1) état du système cardiovasculaire : pouls supérieur à 120 battements/min ; diminution de la pression artérielle systolique à 80 mm Hg. Art. et en dessous et augmenter jusqu'à 200 mm Hg. Art.; troubles du rythme cardiaque; diminution de la pression veineuse centrale en dessous de 50 mmH2O. Art. et l'augmenter à plus de 110 mm d'eau. Art.;

2) l'état du système respiratoire : le nombre de respirations est supérieur à 28 par minute ; raccourcissement prononcé du son de percussion, son sourd au-dessus des poumons lors de la percussion de la poitrine ; absence de bruits respiratoires dans la zone sourde ;

3) état de la peau et des muqueuses visibles : pâleur sévère ; acrocyanose; sueur froide et moite;

4) état du système excréteur : diminution de la miction (quantité d'urine inférieure à 10 ml/h) ; anurie;

5) état du tractus gastro-intestinal : forte tension dans les muscles de la paroi abdominale antérieure ; selles noires, sang dans les selles ; symptôme de Shchetkin-Blumberg fortement positif ; ballonnements sévères, incapacité à évacuer les gaz, absence de bruits intestinaux péristaltiques pendant plus de 3 jours ;

6) état du système nerveux central : perte de conscience ; délires, hallucinations; stimulation motrice, de la parole; état inhibé

7) état de la plaie chirurgicale : transfert excessif de sang sur le pansement ; divergence des bords de la plaie, saillie des organes abdominaux dans la plaie (éventration) ; trempage excessif du bandage avec du pus et du contenu intestinal.

Traitement. Ils compensent les troubles métaboliques, rétablissent les fonctions organiques altérées, normalisent les processus redox dans les tissus - apport d'oxygène, élimination des produits métaboliques sous-oxydés, du dioxyde de carbone, reconstitution des coûts énergétiques accrus.

Une méthode importante pour maintenir et améliorer le métabolisme des protéines et des électrolytes est la nutrition parentérale et, si possible, entérale du patient. L’introduction naturelle de liquides et de nutriments doit être privilégiée et utilisée le plus tôt possible.

Points clés des soins intensifs en période postopératoire

1. Combattre la douleur grâce aux analgésiques, à l’électroanalgésie, à l’anesthésie péridurale, etc.

2. Restauration de l'activité cardiovasculaire, élimination des troubles de la microcirculation (médicaments cardiovasculaires, rhéopolyglucine).

3. Prévention et traitement de l'insuffisance respiratoire (oxygénothérapie, exercices de respiration, ventilation contrôlée).

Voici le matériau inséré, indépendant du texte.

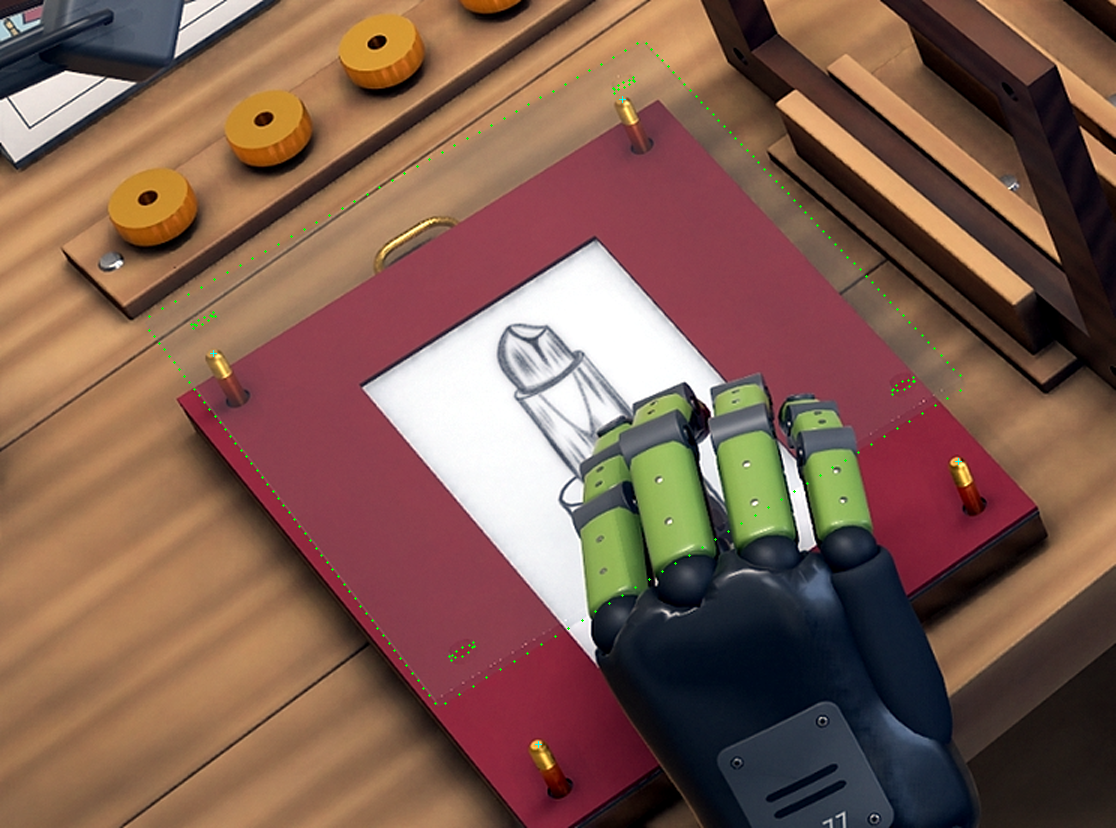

4. Thérapie de désintoxication.

5. Correction des troubles métaboliques (équilibre eau-électrolyte, état acido-basique, synthèse protéique).

6. Nutrition parentérale équilibrée.

7. Restauration de la fonction du système excréteur.

8. Restauration de la fonction des organes dont l'activité est altérée en raison d'une intervention chirurgicale (parésie intestinale lors d'opérations sur les organes abdominaux, hypoventilation, atélectasie lors d'opérations sur les poumons, etc.).